Bursting a bubble: Using prints to teach finance and economics
Just what a hall filled with finance students were not expecting on their first lecture for semester two, was a print curator armed with printed images, historic banknotes and a rare book, set to explain how these items convey financial and economic concepts. Printed material (and by extension other cultural materials) convey economic concepts both in the subjects they exhibit and in the ways they are consumed and used. Additionally, their production often follows trends of financial booms and crashes.

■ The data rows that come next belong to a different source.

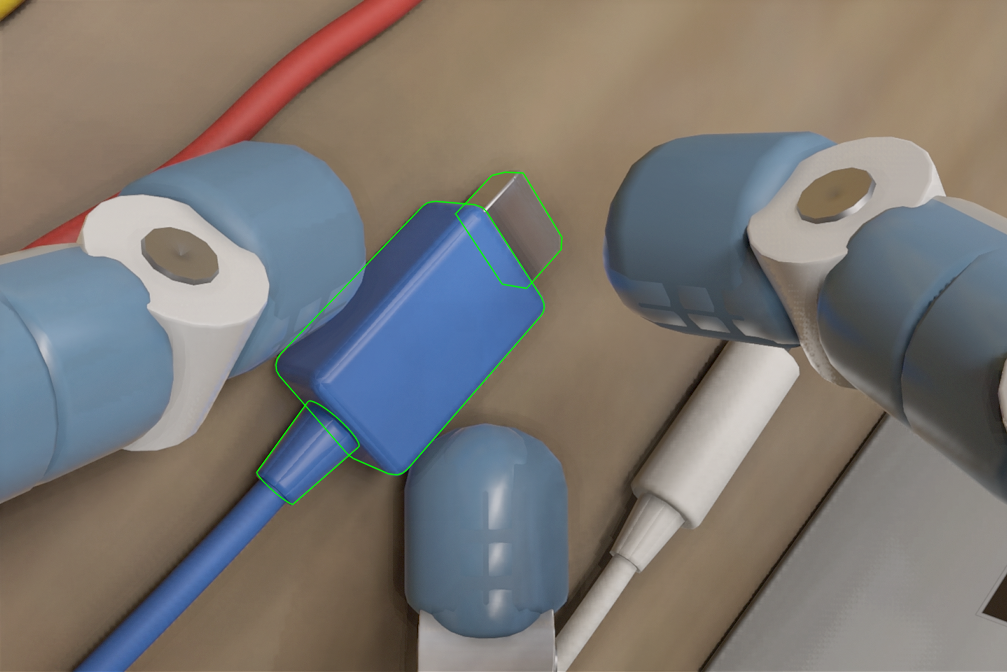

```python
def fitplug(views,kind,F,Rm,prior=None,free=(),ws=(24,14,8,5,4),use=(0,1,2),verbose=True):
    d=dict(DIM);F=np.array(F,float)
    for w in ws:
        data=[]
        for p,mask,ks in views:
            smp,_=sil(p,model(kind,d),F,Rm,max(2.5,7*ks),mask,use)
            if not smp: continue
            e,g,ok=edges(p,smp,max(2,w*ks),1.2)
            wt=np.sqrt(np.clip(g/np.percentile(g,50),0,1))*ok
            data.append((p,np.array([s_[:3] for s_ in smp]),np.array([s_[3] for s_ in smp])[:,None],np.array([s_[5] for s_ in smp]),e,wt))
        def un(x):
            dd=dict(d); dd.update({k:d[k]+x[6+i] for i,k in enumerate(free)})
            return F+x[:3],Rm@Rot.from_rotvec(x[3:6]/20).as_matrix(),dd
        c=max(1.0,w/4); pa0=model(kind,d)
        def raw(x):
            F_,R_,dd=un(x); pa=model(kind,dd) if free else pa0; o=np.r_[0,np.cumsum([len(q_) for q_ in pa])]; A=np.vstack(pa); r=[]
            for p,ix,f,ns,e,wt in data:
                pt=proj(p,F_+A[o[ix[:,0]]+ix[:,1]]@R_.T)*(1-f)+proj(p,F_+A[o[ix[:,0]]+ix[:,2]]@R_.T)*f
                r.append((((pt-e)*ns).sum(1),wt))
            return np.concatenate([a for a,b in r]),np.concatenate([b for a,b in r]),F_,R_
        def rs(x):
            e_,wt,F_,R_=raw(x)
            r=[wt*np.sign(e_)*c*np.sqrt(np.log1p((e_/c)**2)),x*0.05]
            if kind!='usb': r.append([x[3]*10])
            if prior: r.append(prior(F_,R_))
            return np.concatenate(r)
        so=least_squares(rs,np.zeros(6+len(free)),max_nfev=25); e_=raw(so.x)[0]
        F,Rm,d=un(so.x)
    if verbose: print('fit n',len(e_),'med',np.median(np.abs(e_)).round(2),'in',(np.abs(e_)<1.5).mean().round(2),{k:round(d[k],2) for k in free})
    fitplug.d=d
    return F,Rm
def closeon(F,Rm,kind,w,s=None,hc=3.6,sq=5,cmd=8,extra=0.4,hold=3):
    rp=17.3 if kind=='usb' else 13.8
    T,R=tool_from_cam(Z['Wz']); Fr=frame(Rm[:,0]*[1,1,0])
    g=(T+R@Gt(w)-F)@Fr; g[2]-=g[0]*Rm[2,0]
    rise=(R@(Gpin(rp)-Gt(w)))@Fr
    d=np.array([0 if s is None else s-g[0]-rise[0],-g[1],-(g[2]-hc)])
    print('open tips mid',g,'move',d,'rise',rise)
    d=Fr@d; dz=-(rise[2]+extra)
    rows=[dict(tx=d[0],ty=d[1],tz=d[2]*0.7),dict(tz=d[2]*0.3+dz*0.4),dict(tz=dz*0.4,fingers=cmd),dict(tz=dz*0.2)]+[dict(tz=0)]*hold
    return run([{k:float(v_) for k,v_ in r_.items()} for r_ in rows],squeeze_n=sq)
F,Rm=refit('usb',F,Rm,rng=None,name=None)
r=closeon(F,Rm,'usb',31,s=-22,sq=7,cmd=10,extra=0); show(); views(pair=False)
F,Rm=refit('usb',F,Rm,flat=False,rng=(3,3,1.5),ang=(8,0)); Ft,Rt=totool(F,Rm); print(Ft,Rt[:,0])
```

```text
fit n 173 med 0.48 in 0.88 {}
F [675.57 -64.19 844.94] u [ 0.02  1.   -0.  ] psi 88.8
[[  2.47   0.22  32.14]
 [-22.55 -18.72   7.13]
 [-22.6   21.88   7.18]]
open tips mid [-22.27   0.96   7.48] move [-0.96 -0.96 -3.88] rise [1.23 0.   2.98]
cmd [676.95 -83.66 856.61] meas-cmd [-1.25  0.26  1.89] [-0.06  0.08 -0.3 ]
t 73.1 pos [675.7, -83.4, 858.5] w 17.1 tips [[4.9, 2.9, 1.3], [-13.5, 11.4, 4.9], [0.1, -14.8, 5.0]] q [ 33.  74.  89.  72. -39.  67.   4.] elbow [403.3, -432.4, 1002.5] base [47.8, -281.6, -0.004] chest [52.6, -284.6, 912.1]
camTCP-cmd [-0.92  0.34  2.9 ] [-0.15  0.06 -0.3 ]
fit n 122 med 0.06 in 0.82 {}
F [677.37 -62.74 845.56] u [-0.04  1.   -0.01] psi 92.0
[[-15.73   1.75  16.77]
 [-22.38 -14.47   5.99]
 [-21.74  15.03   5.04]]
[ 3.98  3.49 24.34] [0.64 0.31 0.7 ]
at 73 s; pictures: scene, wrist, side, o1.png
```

The student’s topic for week one was financial bubbles. A simple description of a bubble is an unstable asset or business accompanied by high speculation. For example, an investor sells commodities or shares worth $100 onto a second investor for an inflated $200 who sells them onto a third party for $400 and so on. Should the company collapse, the original investor makes a tidy profit while the last person into the scheme loses a great deal of money. [1.] The world’s most famous cases and the student’s subjects are: tulip mania, the Mississippi Bubble and the South Sea Bubble.

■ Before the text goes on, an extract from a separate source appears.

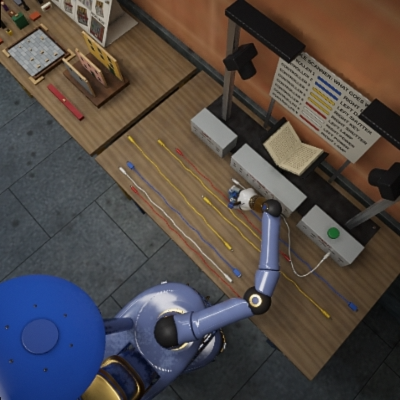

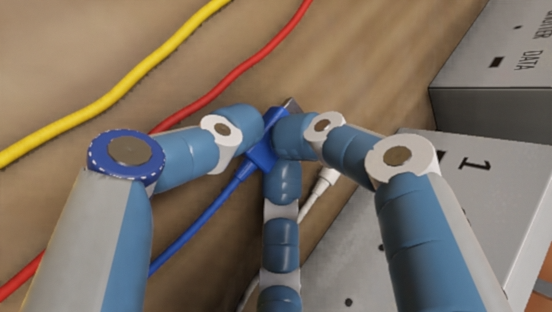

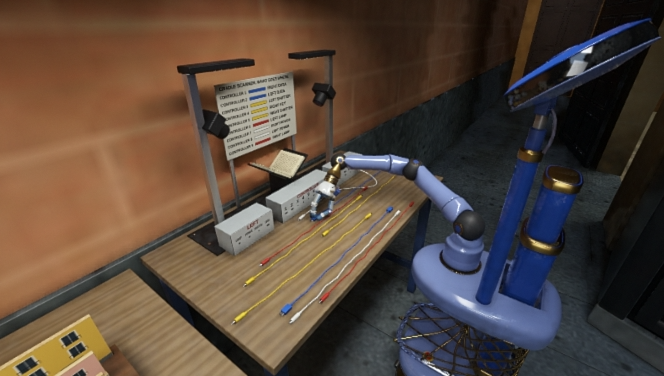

Tulip mania occurred between 1634 and 1637 and saw the price of tulip bulbs rise to an extraordinary level. Economic bubbles are also characterised by the influence of crowd behaviours whereby people are irresistibly drawn to an asset, such as tulip bulbs, which appear to offer a ‘get rich quick’ opportunity, and a mania ensures. The engraving by Hollar was made in 1641 just a few years after tulip mania. It shows the wealth of the woman who wears an expensive costume and to her right is an open chest displaying a costly fur garment. She holds a bunch of rare tulips (rare striped tulips were affected by the mosaic virus), much sought after by tulip traders and the fashionable. When looking at objects like this engraving, a useful technique to uncover their interpretation, is to ask them questions. For example, when considering an asset whether it is a tulip bulb, a work of art or a company share, how does rarity influence buying behaviours?

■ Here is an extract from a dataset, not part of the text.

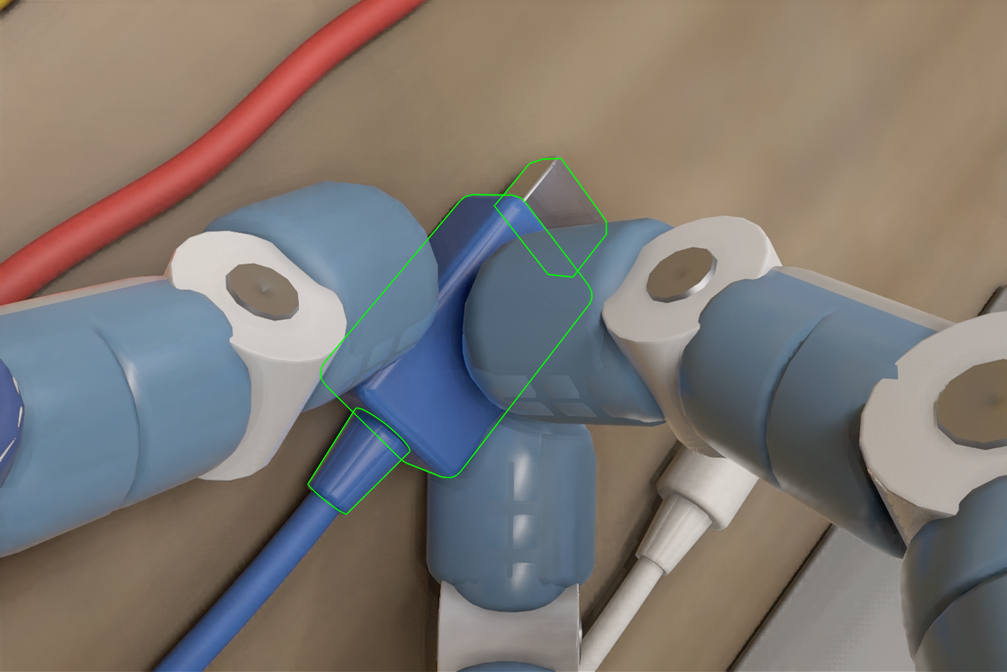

The Mississippi Bubble was a more complex financial scheme masterminded by economist John Law (1671-1729). Law became the Finance Minister of France, a country which in 1716 was bankrupt through wars. This provided Law with the landscape with which to launch his economic experiments. The Mississippi Bubble was his misadventure into converting France’s debt into shares of the Mississippi Company, a business focussed on the French colony in Louisiana. Law’s exaggerations of the success and wealth of his company led to wild speculations on its shares. Profits from the shares were issued to investors as banknotes. In 1720 there was a mass urge by shareholders to convert their shares into coin at the bank. However, the Banque Royale did not hold the amount of money represented by the paper notes and was therefore unable to pay. [2.]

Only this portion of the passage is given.